For some of those, you might think you already know from working closely with the past lead, but they’re still worth asking. You can’t assume that your impressions will match up to how your manager answers, and you might hear something you didn’t expect. But even if you don’t, these are reasonable questions to ask.
5. Asking for a raise when my job isn’t easily measured
I work as a paralegal (and have for the last 20 years) and have no concrete metrics by which to measure the success of my job. I’ve been here three years at my current firm and haven’t gotten a raise.
I need to ask for one but am not sure how when my job is not easily measured.

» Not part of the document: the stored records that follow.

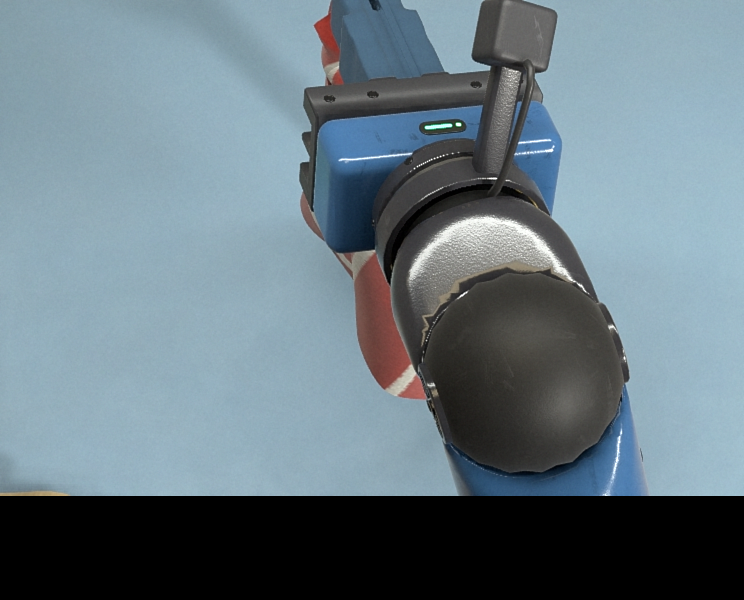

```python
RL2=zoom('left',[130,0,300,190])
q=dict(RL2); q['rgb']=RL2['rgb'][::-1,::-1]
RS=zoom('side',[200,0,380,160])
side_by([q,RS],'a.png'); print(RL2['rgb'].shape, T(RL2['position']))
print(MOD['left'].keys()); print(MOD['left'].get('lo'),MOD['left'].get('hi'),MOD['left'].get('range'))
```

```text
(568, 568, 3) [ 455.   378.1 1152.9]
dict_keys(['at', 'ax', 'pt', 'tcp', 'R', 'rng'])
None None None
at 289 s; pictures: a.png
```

You don’t need quantitative metrics to show that your performance is good and that you’re performing at a higher level than when you started three years ago. Not all jobs have quantitative metrics, but that doesn’t mean there’s not a difference between doing a great job or doing an okay job or doing a bad job. So: what kind of feedback do you get? Do you receive annual evaluations? What’s your sense of how happy your manager and your team are with your work? How is your work different with you performing it versus what it would look like if someone mediocre were in the role instead? If you were asked what makes you great at your job, what would you say? There’s more on talking about qualitative, rather than quantitative, evidence of your work here and here.
But frankly, you don’t even necessarily need to do that! Sometimes it’s enough to simply say, “It’s been three years since I started at my current salary level. I think things have been going well, and I’d like to request an increase.”